There are also tax issues. From affordable housing to nursing homes, many of these low-income investments require some kind of tax break or government subsidy. Private market investors like Blackstone can profit from tax incentives designed to encourage affordable housing development. Private equity firms “are attempting to earn big profits by taking money out of affordable housing in ways that were not contemplated by Congress,” affordable housing expert Bobby Rozen told the Financial Times.

Such tax revenues are sorely needed, not least to top up public pension plans themselves, which will be required to pay out more money in liabilities than they currently have or will have in assets. That funding gap will either have to be filled by investment returns (unlikely) or taxpayer funds (much more likely). Pension plan contributions also make up a major part of most state and municipal governments. 

By investing in tax-advantaged strategies, state and local governments are performing a type of tax arbitrage, to the benefit of Wall Street. It would be far simpler, if politically less palatable, to skip the tax-avoiding strategies, bring in more tax revenues, and put that money into the pension plan.

Universal ownership

The largest institutional investors have to spread so much money around that they essentially ‘own the market.’ 

Because such ‘universal owners’ can’t escape a systemic downturn, these investors have to worry about the sustainability of the economic system itself. They can’t simply diversify away systemic risks. That makes it incumbent on them to combat investment or corporate behaviors that negatively impact social and environmental systems, and thus their portfolios.

To their credit, it is not as if public pension plans and other institutional investors have not noticed the inequality of income and opportunity. 

Two New York City pension plans recently announced a $250 million commitment to develop workforce housing in New York and the surrounding area in partnership with developer The Hudson Companies. Investment firms like Turner Impact Capital and Bain Double Impact do recruit public pensions and other institutions as limited partners to raise capital for workforce housing, health clinics and education. 

CalSTRS has endorsed the Principles for Responsible Investment, or PRI, and works closely with organizations such as Ceres and the Carbon Disclosure Project, or CDP. CalSTRS was one of the first major investors to call for changes in the board leadership at ExxonMobil. 

To assess the full impact of pension plan investments, we need to look beyond only their showcases of sustainable investing initiatives. CalSTRS, and all institutional asset owners, need to take into account, and be accountable for the negative externalities as well as the positive externalities of their entire portfolio. And this responsibility needs to lie firmly with the investment office.

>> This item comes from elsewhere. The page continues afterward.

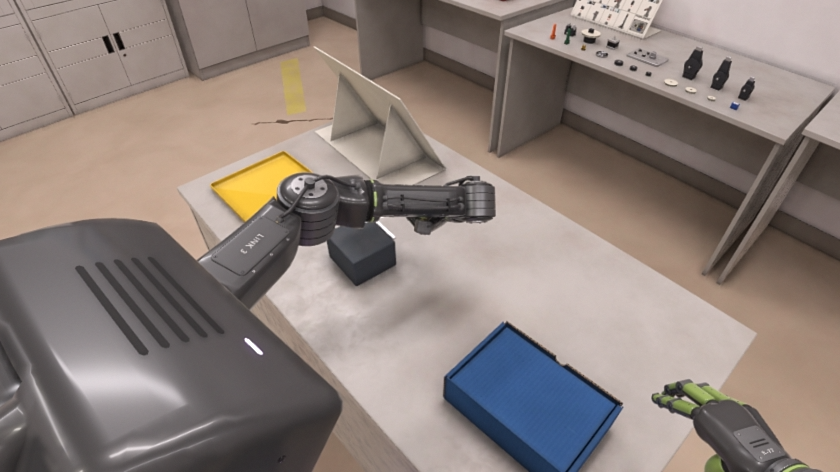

As universal owners, public pension plans and other large allocators have an economic, and ethical, responsibility to take into account the overall health of the economy and the world at large, for the sake of their own long-term returns, as well as the well-being of their beneficiaries. 

The deployment of pension fund billions could be determinative is crafting affordable housing solutions and approaches to meet the other needs of working families and low-income communities. 

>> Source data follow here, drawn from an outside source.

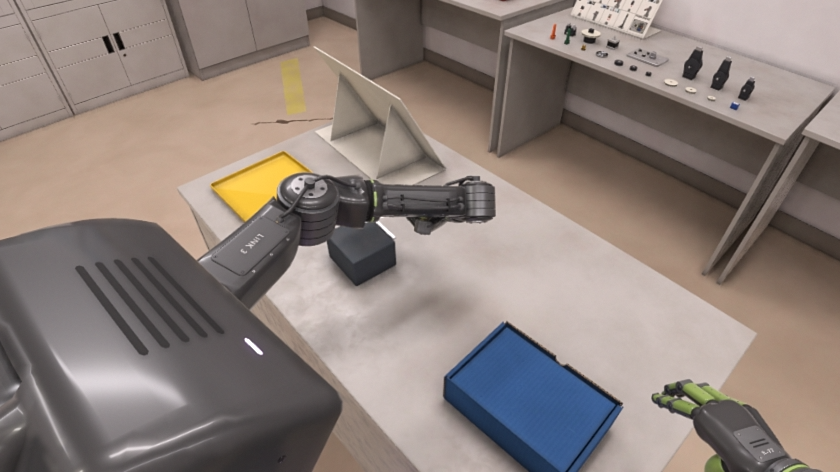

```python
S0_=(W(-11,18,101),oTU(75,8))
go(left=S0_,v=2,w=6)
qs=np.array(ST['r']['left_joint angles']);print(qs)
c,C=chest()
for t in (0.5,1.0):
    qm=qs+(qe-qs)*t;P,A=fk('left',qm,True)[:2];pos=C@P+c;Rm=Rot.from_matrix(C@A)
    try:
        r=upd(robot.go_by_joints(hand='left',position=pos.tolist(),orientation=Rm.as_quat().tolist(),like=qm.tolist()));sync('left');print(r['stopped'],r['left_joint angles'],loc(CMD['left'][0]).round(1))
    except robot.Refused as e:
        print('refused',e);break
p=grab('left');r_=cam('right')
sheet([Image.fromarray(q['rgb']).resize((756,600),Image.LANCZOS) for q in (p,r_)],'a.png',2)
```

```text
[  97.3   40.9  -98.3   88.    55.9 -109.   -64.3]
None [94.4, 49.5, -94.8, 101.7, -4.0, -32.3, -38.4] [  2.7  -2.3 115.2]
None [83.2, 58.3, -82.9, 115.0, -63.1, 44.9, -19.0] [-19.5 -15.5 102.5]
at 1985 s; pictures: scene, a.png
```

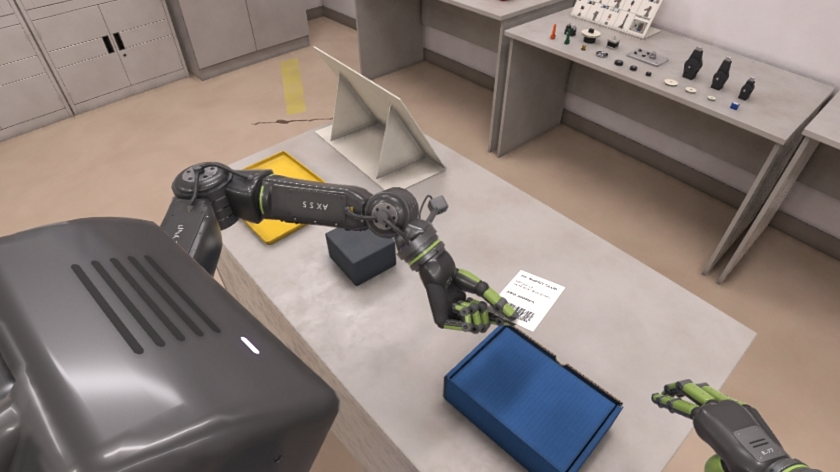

Chief investment officers, especially for public and union pension pension funds, should expand their fiduciary duties beyond making money above all else, to include finding out what their beneficiaries really need.


Imogen Rose-Smith is a contributing editor at ImpactAlpha. A longtime senior writer for Institutional Investor, she was most recently a fellow in the Office of the Chief Investment Officer of the University of California.